The benefits of long-term investing extend beyond low taxes and trading costs.
Although some thought the financial crisis marked the end of long-term investing, it's still easy to find those who at least pay lip service to the virtues of long-term investing. "We invest for the long term" is one of the phrases we hear most often when meeting portfolio managers. Similar testaments to the long term are made by corporate executives and individual investors alike. The professed devotion can make it sound more like a moral imperative than an investment strategy.
Addicted to the Short Term
The reality is that few people actually act with the long term in mind. That's because performance is measured in increasingly shorter increments. For example, executives are notorious for focusing on meeting Wall Street's quarterly earnings expectations. On the mutual fund side, the average equity fund has annual turnover of nearly 100% (although the median is a more reasonable 67%), which suggests that every stock in a portfolio is sold over the course of a year. Most manager bonuses are based on three years or less of performance. Individual investors also struggle with staying committed.
The reason why few people stick with their investments over time is simple: It's really, really hard. Jeremy Siegel has argued that the riskiness of owning stocks shortens as one's holding period lengthens, as volatility smoothes out over time. But, as the financial crisis painfully demonstrated, there are lots of peaks and valleys along the way.
Academics such as Alfred Rappaport, Andrei Shleifer, and Robert Vishny have pointed out (see Rappaport's "The Economics of Short-Term Performance Obsession" and "Equilibrium Short Horizons of Investors and Firms" by Shleifer and Vishny) that making a long-term commitment to an investment actually means accepting far more uncertainty than someone with a shorter time horizon. That's because there's very little visibility in company earnings beyond a few quarters, much less five years or more.

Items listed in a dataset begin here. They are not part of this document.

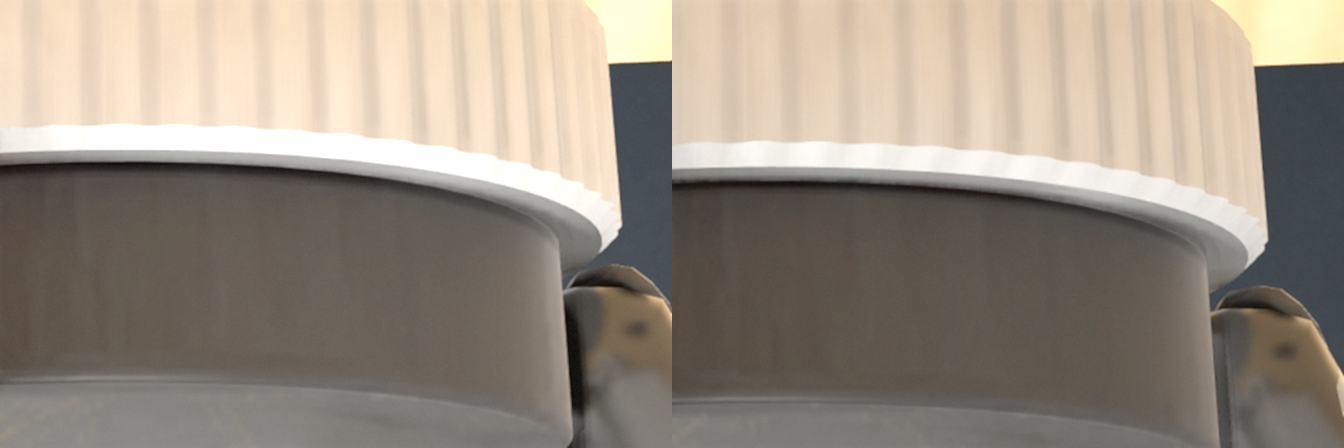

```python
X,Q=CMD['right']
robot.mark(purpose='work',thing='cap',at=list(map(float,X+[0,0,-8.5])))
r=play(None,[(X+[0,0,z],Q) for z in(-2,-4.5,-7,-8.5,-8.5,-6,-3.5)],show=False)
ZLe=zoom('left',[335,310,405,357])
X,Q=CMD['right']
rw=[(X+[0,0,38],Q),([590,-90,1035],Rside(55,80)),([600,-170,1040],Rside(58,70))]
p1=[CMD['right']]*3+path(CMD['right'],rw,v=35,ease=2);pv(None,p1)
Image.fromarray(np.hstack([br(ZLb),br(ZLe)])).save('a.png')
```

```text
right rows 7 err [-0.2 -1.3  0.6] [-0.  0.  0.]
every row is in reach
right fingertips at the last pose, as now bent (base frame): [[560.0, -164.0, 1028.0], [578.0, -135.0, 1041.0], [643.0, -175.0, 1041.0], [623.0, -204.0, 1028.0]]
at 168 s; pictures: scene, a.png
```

So with most investors looking for immediate results, few corporate executives and mutual fund managers are inclined to embrace the career risk that comes with making a long-term commitment to a project or company.
Such behavior creates opportunity for those willing to embrace uncertainty. As legendary investor Ben Graham pointed out, a long-term perspective can be one of an individual investor's greatest advantages, as they are not burdened by the need to focus on short-term performance. The theory is that the market rewards those who accept the greater uncertainty that comes with a long time horizon. Low trading costs and improved tax efficiency further sweeten the deal.

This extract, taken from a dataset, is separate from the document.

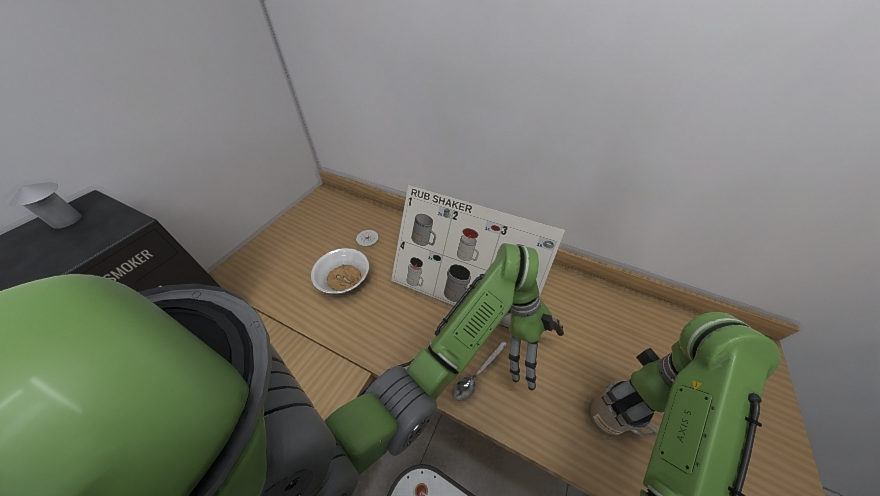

The key for fund investors wanting to exploit this edge is to find like-minded fund managers. But that's easier said than done. There are only 105 actively managed equity funds (including both foreign and domestic funds) with a three-year average annual turnover rate of 20% or less. (A 20% annual turnover rate equates to an average holding period of five years.) Of course, many index funds, which often make solid long-term vehicles, have turnover below 20%.
Finding Good Partners
There are several traits common to these truly patient funds: low turnover, meaningful manager ownership, and long manager tenure. (Manager ownership of the fund is particularly important, as it aligns their interests with shareholders'. It's even better if the manager is a principal at the firm, as many long-tenured managers are. Such is the case at Third Avenue; Davis; and Tweedy, Browne for instance. Not surprisingly, funds with low turnover also tend to have long-tenured managers who have low career risk.
Importance of Buy Right
It's far easier for managers who are secure in their jobs to buy out-of-favor stocks that may take years to pay off. Such stocks tend to be less liquid and are potentially less efficiently priced than those that are traded frequently. Firms like Brown Capital Management, Templeton, and American Funds will buy stocks that look cheap relative to a company's long-term prospects, but lack near-term catalysts. This is the trade-off that many such managers are willing to make. But because they are planning on owning a given stock for awhile, such managers often focus more initially on overall company quality. Making a long-term commitment--of any kind--has a way of focusing the mind.
Managers with short time horizons--and perhaps less-secure job prospects--are reluctant to forego visibility and prefer to stick with stocks where they see a catalyst to move the shares within six to 18 months. So, they need to be right often and within a small window of time, which courts its own execution risk.
Long-term investing isn't the only--or necessarily even the best--approach to managing money. But, its advantages extend beyond just low trading costs and taxes. If one does go this route, it's critical to find funds that have proved they can take advantage of the opportunities created by the short-term majority.
Kevin McDevitt is a senior mutual fund analyst with Morningstar.